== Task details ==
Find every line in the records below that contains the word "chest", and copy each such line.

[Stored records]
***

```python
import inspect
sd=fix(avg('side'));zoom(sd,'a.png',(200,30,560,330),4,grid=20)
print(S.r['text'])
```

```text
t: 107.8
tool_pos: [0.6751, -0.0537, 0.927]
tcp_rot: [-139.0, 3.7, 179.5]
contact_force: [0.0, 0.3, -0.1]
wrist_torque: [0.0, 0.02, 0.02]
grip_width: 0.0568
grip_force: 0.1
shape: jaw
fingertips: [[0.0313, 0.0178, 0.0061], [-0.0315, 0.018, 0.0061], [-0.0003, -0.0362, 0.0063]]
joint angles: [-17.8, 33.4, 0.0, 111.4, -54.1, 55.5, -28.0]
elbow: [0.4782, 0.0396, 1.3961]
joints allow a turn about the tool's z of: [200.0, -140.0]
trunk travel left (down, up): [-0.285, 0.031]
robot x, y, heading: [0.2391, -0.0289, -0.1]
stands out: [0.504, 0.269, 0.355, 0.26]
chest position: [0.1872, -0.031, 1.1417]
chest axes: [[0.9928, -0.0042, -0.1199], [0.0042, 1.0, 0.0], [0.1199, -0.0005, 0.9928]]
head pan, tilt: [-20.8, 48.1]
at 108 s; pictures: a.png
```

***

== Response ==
chest position: [0.1872, -0.031, 1.1417]
chest axes: [[0.9928, -0.0042, -0.1199], [0.0042, 1.0, 0.0], [0.1199, -0.0005, 0.9928]]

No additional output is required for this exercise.